We were high up and the air seemed more see-through than usual. The only people around for miles, we felt good and ready for our New Year’s Eve in the Peruvian Andes. We spent the day exploring Huascarán National Park, geeking out about the size of lichens and forcing our feet into bone-ache streams of cold. As the sun dropped, taking the temperature with it, we settled into our tent and drank wine. We sang loudly for a while, took comedy us-shots on Breen’s camera, and then fell asleep: an unconventional but enjoyably unremarkable New Year celebration. Until the journey home the next morning.
Waking with the sun, and still cosy inside our tent, we peeked out at peaks of snow-capped mountain. Clouds rose and sunk making a meteorological kaleidoscope of an ever-changing landscape. Little birds flew down to the entrance of our tent and ate the crumbs we had thrown out, and then splashed around in the clear stream next to us. An auspicious and inspiring start to the New Year, and it definitely beat the hungover dark skies of home. Feeling liberated and full of the joys of the spring in our step, we got up.
We soon realised, after rising from our graves of yesteryear, that there had been some developments during the night. We were now sharing a field with lots of cows. Cows with big horns. We (Lived-On-A-Small-Holding-Breen and Worked-On-A-Diary-Farm-Pawlik) were packing up and cooking breakfast when the cows started to become increasingly interested in us. I began to feel sketchy and then Breen did, until we both re-sketched the whole scene before us into a picture of inane calamity, framed by our new-found bovinaphobia. We decided to eat our food behind a fence, hoping the uninvited ruminants would get bored and leave.
We returned to find them still lurking around our tent and mooing their way through our rubbish bag. And of course, because we had re-sketched the morning, we didn’t see ordinary cows, we saw ferocious Andean ones. Self-drawn images of stampedes and maimings began to appear in our collective mind.
Outraged by our own stupidity and desperate to start the journey home, we decided we should get Big And Happening, brandish some sticks and run into the field shouting: a highly complicated plan involving intense cow psychology. It worked…up to a point: all but one ran away. And that one remaining cow instantly knew she had won. She took two steps towards us, and Breen and I fled the field again, Laurel and Hardy style.
The bovine bully began waiting at the fence, guarding the entrance like a multi-stomached sentry. She was, in short, being a right cow. We waited on the other side, ridiculing our self-made dilemma and concocting cow warfare plans. Sheepish about a cow and very cross with ourselves, we sat under the sun, which was getting hotter and higher by the minute.
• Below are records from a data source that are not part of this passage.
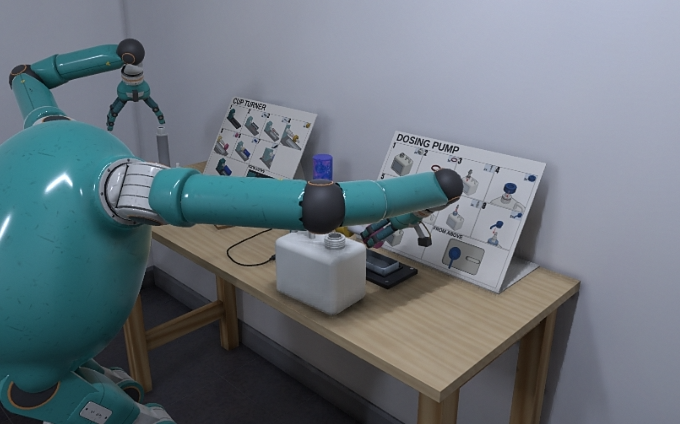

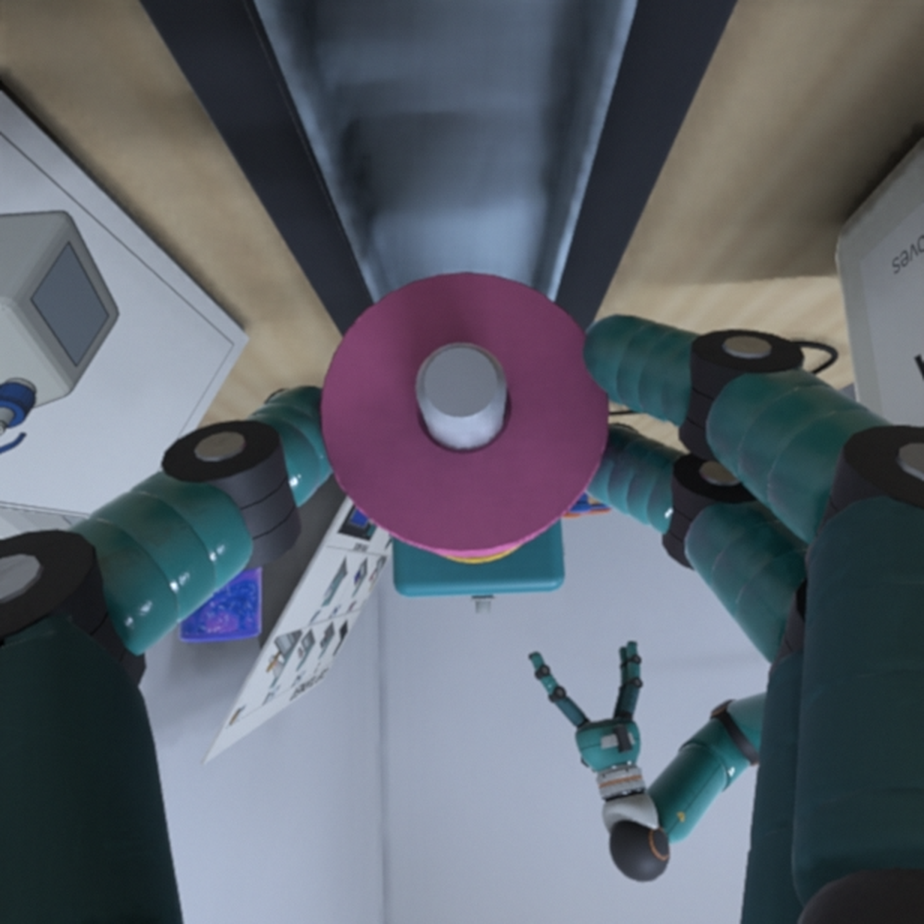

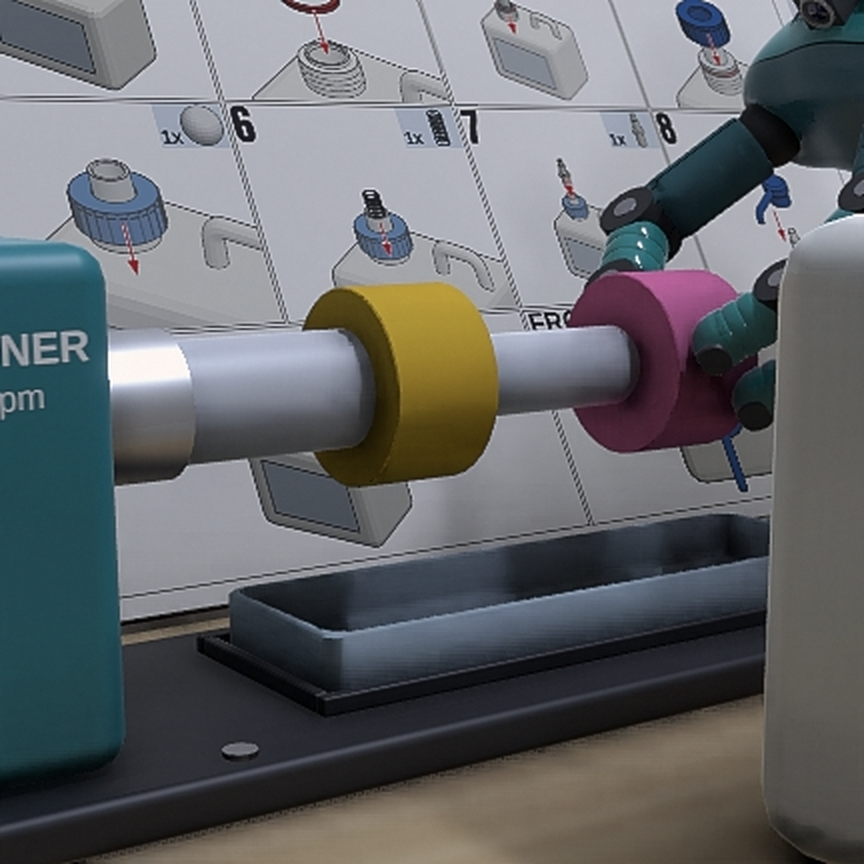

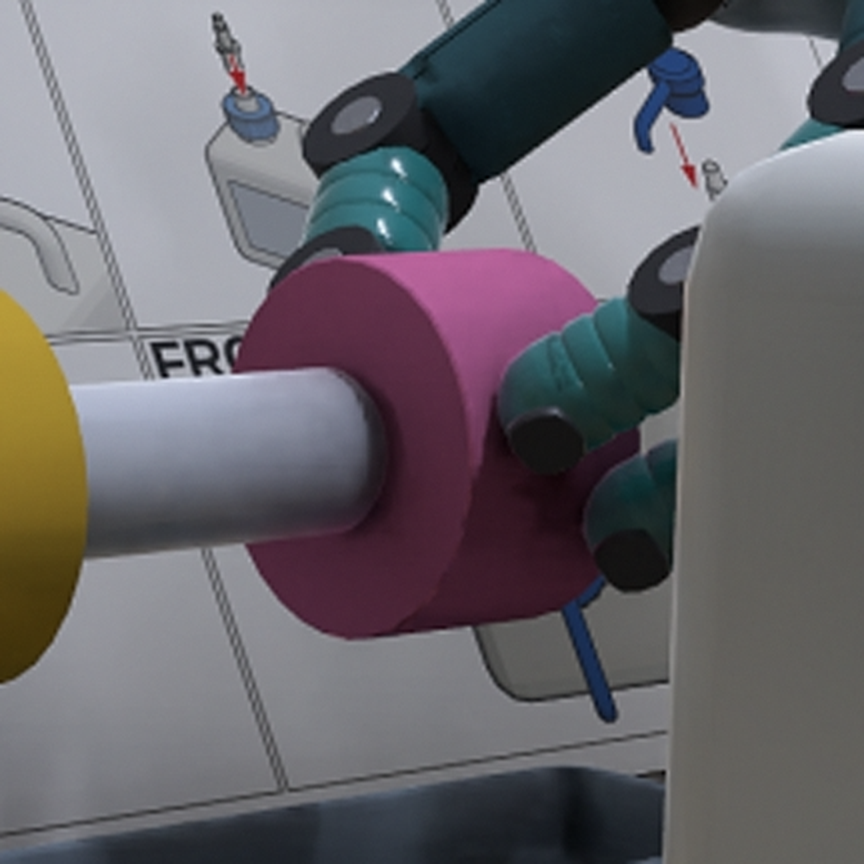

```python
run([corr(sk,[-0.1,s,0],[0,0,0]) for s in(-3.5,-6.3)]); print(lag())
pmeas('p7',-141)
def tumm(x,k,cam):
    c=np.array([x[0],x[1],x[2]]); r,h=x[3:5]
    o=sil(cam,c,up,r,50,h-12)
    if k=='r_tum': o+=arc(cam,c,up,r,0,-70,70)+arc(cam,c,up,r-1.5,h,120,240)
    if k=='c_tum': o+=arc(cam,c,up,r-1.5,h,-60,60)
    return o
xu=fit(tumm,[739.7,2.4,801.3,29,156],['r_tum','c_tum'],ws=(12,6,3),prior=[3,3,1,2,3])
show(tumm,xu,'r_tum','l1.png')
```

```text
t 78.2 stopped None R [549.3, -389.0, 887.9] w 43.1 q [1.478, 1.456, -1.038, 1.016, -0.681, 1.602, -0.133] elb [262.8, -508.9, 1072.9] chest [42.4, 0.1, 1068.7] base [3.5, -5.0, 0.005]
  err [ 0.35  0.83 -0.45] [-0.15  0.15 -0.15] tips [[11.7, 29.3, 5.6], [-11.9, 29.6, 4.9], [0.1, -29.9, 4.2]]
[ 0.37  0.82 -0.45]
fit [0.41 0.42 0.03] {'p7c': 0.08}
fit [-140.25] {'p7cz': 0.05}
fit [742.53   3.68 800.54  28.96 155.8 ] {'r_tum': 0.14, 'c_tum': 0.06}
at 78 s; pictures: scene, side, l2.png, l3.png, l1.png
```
We waited. She waited. A stand-off. And there we stayed, defeated by an animal domesticated since Neolithic times. A New Year’s Bovine Nemesis.
She never got bored. Countless excruciating hours passed before we finally saw some trekkers who I ran over to and, red faced, explained our situation. They looked understandably confused. We felt understandably embarrassed. Our saviour strangers hopped over the fence and with an understated ‘shoo’ and a small flick of the hands, every single cow fled, our nemesis included. Relieved and mortified at the same time, we were a million miles away from our morning of hope and possibility.
After collecting our camping things in comedy haste in case she returned, we started the trek home, glad that mountains can keep secrets. We passed some other cows on the way to the turquoise-perfect waters of Lago Llanganuco, but luckily they’d not yet had a chance to chat with the evil one, and the situation remained stable. Legs tired and still feeling like wallies, we got a combi with no seats down to Yungay, rolling around on the floor with lots of ladies in petticoats and hats. To this day we remain mortified when we think of our painfully slow journey home, when we were fenced in by our own stupidity at the foothills of the Andes on New Year’s Day.